3. More Is Not Always Better. In fact, the most powerful classes often involve only a handful of people. I'm all for big group classes. During Tadasana I had a wonderful time alongside 300 others in Shiva Rea's class. I'm sure a few brand-new yogis will be inspired to pursue this discipline from doing a few asanas next to thousands of people, one of the stated aims of GLBL Yoga. But the hands-on touch and attention that a newcomer deserves will be lost. Still, a gateway is a gateway, and I'm down for whatever lets you in the door. I do know from teaching 300 people at a few Bryant Park classes that beyond the first three or four rows, people seem more concerned with sitting on their mat and chatting or text messaging than practicing. I'm not sure what sort of function such (lack of) focus will serve when surrounded by 15,000 others, nor what loose definition of yoga under such circumstances will be accomplished.
4. The Mullah. Nobel Prize-winning economist Paul Krugman doesn't think we're in a recession; he believes we're in a depression. It's not, according to him, insurmountable, but we are making bad social policies (cutting government worker jobs, not starting infrastructure projects) that are not helping us climb out of this mess. A lot has been written about the economics of GLBL Yoga and its single-day $675,000 budget. In the satellites of New York City and Los Angeles, this might seem to be just another event. For people throughout the country not involved in the yoga "scene," or who could really benefit from yoga but are currently unemployed and cannot afford classes, this focus on expense reduces the chance that they are going to care about the purported benefits of yoga in the first place.
5. Exclusivity.

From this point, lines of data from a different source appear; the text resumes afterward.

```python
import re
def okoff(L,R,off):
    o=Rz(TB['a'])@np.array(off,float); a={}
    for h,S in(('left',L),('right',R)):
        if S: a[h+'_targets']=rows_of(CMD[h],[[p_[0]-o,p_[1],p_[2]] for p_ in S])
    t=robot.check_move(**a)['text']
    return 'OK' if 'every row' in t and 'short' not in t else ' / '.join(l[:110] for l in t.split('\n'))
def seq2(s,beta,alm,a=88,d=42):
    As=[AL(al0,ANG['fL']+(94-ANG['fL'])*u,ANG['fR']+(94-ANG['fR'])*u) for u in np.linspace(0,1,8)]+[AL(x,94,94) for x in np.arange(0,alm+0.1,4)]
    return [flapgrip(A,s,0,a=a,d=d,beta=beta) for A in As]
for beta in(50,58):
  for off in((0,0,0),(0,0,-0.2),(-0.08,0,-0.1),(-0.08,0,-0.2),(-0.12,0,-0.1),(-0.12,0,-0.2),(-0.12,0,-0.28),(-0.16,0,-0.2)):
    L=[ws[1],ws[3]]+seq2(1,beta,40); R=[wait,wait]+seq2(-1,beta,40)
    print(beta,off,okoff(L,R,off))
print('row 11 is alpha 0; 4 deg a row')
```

Some of my fondest memories during college, upon realizing that concerts were going to play a major role in my life, involve arriving at venues hours early to eventually stand crushed against the barrier of the front row. Central Park Summerstage, for example, rewards lunatic fans. Prospect Park's Celebrate Brooklyn!, however, rewards whoever bought a subscription for those coveted spots. Diehards have to sit six rows back looking over a sea of people who are often texting and chatting, paying little mind to the show. At GLBL Yoga, paying $2,000+ gets you onstage with the teachers, while $1,250 gets you a pair of front-row reserved spots. This pay-to-play mentality, while helpful to the bottom line, does little to instill faith in those who don't have the means to get where they want to be. They instead sit staring over a sea of faces, wondering where the promise of yoga went.